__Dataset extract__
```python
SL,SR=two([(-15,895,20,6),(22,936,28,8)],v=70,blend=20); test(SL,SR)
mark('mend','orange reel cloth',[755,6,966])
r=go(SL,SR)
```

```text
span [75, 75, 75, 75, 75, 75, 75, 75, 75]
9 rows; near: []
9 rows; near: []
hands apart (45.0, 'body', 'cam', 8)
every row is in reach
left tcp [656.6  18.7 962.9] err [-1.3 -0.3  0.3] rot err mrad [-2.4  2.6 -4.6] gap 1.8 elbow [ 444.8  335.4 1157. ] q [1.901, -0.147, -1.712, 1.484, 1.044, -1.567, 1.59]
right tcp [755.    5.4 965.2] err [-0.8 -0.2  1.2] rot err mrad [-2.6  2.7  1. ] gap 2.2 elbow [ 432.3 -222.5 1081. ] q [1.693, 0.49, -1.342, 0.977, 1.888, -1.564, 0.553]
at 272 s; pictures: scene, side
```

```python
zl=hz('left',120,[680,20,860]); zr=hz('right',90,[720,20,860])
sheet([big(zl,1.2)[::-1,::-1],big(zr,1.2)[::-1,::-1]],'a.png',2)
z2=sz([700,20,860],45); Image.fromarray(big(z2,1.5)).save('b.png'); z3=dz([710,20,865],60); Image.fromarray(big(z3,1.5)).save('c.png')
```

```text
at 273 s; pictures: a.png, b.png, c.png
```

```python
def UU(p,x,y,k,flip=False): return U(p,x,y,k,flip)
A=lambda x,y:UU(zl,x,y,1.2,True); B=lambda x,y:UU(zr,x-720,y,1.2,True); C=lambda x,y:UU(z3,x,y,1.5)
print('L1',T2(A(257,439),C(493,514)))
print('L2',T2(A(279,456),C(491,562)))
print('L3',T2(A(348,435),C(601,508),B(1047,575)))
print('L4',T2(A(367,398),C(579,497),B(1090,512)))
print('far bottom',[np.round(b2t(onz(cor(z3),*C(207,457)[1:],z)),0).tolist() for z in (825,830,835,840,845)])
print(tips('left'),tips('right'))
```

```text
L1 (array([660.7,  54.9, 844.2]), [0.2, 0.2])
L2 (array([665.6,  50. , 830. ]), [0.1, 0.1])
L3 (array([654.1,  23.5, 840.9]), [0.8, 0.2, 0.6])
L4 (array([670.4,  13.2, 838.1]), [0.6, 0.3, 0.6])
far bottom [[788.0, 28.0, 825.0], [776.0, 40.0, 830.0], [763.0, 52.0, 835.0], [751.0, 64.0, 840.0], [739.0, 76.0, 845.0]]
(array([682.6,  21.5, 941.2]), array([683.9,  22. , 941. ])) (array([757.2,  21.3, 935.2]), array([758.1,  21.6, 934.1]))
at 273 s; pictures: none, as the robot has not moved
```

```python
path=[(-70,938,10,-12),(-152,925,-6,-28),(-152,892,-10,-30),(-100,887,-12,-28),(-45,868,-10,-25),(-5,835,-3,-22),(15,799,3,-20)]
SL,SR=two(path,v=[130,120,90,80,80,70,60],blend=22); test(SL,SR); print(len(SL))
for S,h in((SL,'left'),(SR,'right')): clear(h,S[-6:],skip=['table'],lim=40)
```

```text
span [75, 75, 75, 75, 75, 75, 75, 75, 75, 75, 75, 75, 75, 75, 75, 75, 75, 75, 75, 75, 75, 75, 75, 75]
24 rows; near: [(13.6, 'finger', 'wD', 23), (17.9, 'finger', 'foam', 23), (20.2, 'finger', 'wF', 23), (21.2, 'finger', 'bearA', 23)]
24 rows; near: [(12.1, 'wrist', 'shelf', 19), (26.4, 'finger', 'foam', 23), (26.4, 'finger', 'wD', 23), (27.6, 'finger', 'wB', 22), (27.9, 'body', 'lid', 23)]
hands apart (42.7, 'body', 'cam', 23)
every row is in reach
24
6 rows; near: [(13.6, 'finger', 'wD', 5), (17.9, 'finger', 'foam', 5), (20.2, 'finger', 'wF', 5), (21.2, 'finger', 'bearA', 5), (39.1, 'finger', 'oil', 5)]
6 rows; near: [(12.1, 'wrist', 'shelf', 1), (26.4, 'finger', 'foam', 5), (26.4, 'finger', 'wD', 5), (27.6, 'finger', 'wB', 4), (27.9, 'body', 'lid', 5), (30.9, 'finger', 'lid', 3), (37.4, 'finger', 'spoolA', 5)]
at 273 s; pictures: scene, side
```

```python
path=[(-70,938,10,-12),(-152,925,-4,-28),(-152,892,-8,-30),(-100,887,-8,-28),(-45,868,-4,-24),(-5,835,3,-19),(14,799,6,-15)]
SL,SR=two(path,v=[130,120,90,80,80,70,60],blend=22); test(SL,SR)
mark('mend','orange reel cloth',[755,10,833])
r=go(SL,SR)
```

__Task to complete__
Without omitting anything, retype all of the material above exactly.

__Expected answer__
```python
SL,SR=two([(-15,895,20,6),(22,936,28,8)],v=70,blend=20); test(SL,SR)
mark('mend','orange reel cloth',[755,6,966])
r=go(SL,SR)
```

```text
span [75, 75, 75, 75, 75, 75, 75, 75, 75]
9 rows; near: []
9 rows; near: []
hands apart (45.0, 'body', 'cam', 8)
every row is in reach
left tcp [656.6  18.7 962.9] err [-1.3 -0.3  0.3] rot err mrad [-2.4  2.6 -4.6] gap 1.8 elbow [ 444.8  335.4 1157. ] q [1.901, -0.147, -1.712, 1.484, 1.044, -1.567, 1.59]
right tcp [755.    5.4 965.2] err [-0.8 -0.2  1.2] rot err mrad [-2.6  2.7  1. ] gap 2.2 elbow [ 432.3 -222.5 1081. ] q [1.693, 0.49, -1.342, 0.977, 1.888, -1.564, 0.553]
at 272 s; pictures: scene, side
```

```python
zl=hz('left',120,[680,20,860]); zr=hz('right',90,[720,20,860])
sheet([big(zl,1.2)[::-1,::-1],big(zr,1.2)[::-1,::-1]],'a.png',2)
z2=sz([700,20,860],45); Image.fromarray(big(z2,1.5)).save('b.png'); z3=dz([710,20,865],60); Image.fromarray(big(z3,1.5)).save('c.png')
```

```text
at 273 s; pictures: a.png, b.png, c.png
```

```python
def UU(p,x,y,k,flip=False): return U(p,x,y,k,flip)
A=lambda x,y:UU(zl,x,y,1.2,True); B=lambda x,y:UU(zr,x-720,y,1.2,True); C=lambda x,y:UU(z3,x,y,1.5)
print('L1',T2(A(257,439),C(493,514)))
print('L2',T2(A(279,456),C(491,562)))
print('L3',T2(A(348,435),C(601,508),B(1047,575)))
print('L4',T2(A(367,398),C(579,497),B(1090,512)))
print('far bottom',[np.round(b2t(onz(cor(z3),*C(207,457)[1:],z)),0).tolist() for z in (825,830,835,840,845)])
print(tips('left'),tips('right'))
```

```text
L1 (array([660.7,  54.9, 844.2]), [0.2, 0.2])
L2 (array([665.6,  50. , 830. ]), [0.1, 0.1])
L3 (array([654.1,  23.5, 840.9]), [0.8, 0.2, 0.6])
L4 (array([670.4,  13.2, 838.1]), [0.6, 0.3, 0.6])
far bottom [[788.0, 28.0, 825.0], [776.0, 40.0, 830.0], [763.0, 52.0, 835.0], [751.0, 64.0, 840.0], [739.0, 76.0, 845.0]]
(array([682.6,  21.5, 941.2]), array([683.9,  22. , 941. ])) (array([757.2,  21.3, 935.2]), array([758.1,  21.6, 934.1]))
at 273 s; pictures: none, as the robot has not moved
```

```python
path=[(-70,938,10,-12),(-152,925,-6,-28),(-152,892,-10,-30),(-100,887,-12,-28),(-45,868,-10,-25),(-5,835,-3,-22),(15,799,3,-20)]
SL,SR=two(path,v=[130,120,90,80,80,70,60],blend=22); test(SL,SR); print(len(SL))
for S,h in((SL,'left'),(SR,'right')): clear(h,S[-6:],skip=['table'],lim=40)
```

```text
span [75, 75, 75, 75, 75, 75, 75, 75, 75, 75, 75, 75, 75, 75, 75, 75, 75, 75, 75, 75, 75, 75, 75, 75]
24 rows; near: [(13.6, 'finger', 'wD', 23), (17.9, 'finger', 'foam', 23), (20.2, 'finger', 'wF', 23), (21.2, 'finger', 'bearA', 23)]
24 rows; near: [(12.1, 'wrist', 'shelf', 19), (26.4, 'finger', 'foam', 23), (26.4, 'finger', 'wD', 23), (27.6, 'finger', 'wB', 22), (27.9, 'body', 'lid', 23)]
hands apart (42.7, 'body', 'cam', 23)
every row is in reach
24
6 rows; near: [(13.6, 'finger', 'wD', 5), (17.9, 'finger', 'foam', 5), (20.2, 'finger', 'wF', 5), (21.2, 'finger', 'bearA', 5), (39.1, 'finger', 'oil', 5)]
6 rows; near: [(12.1, 'wrist', 'shelf', 1), (26.4, 'finger', 'foam', 5), (26.4, 'finger', 'wD', 5), (27.6, 'finger', 'wB', 4), (27.9, 'body', 'lid', 5), (30.9, 'finger', 'lid', 3), (37.4, 'finger', 'spoolA', 5)]
at 273 s; pictures: scene, side
```

```python
path=[(-70,938,10,-12),(-152,925,-4,-28),(-152,892,-8,-30),(-100,887,-8,-28),(-45,868,-4,-24),(-5,835,3,-19),(14,799,6,-15)]
SL,SR=two(path,v=[130,120,90,80,80,70,60],blend=22); test(SL,SR)
mark('mend','orange reel cloth',[755,10,833])
r=go(SL,SR)
```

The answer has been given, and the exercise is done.